What is Recovery?

Recovery refers to the process of restoring systems, data or processes after an incident such as data loss, Ransomware, human error or a system crash.

Backup is the preparation. Recovery is the moment of truth.

Without good Backups, recovery is often impossible. But a backup alone is not enough — recovery determines whether you can restore quickly, completely and reliably.


🎯 Examples of recovery scenarios

Incident Recovery actions
Ransomware Restore the system from a clean Immutable Backup
Human error Restore files or configurations from an earlier version
Corruption of PLC logic Restore the last working backup to the controller
Server crash Restore the entire VM or image via backup software
SCADA failure Restore the local HMI configuration via Edge Backup or an air-gapped system

🔁 Backup vs. recovery

Backup Recovery
Making a copy of data Restoring data to a working state
A preventive process A reactive process after an incident or outage
Part of Disaster Recovery The end goal of every DR or Business Continuity plan
Often automated Must be tested and validated
Focus on data preservation Focus on continuity and system availability

🧯 Why is recovery crucial?

  • Backups are worthless if you cannot restore from them
  • The speed of recovery determines the impact on production, reputation and safety
  • Recovery determines whether you meet NIS2, ISO 27001 or sector-specific standards
  • In OT environments, recovery can even be a matter of life or death (process safety)

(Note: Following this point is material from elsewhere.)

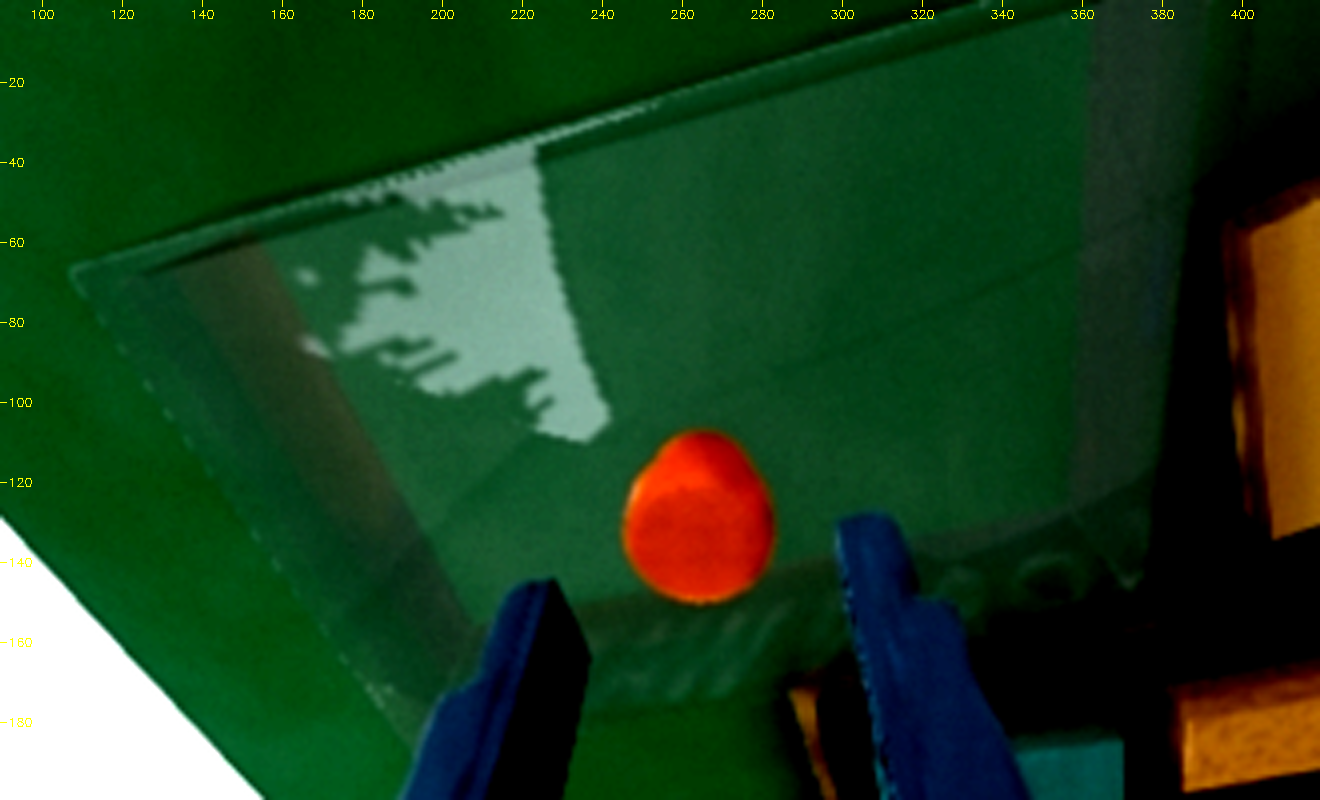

🏭 Recovery in OT environments

  • Restoring PLC configurations and firmware after corruption
  • Re-deploying SCADA servers with the correct drivers and connections
  • Synchronising Historian data from local buffers after network restoration
  • Validating operator settings and recipe data from backup sources
  • Important: test in an offline test environment or digital twin (where possible)

📌 In summary

Recovery is the practical side of Backup — the moment when it becomes clear whether you really are prepared. Without a tested recovery plan, a backup is only a false sense of security.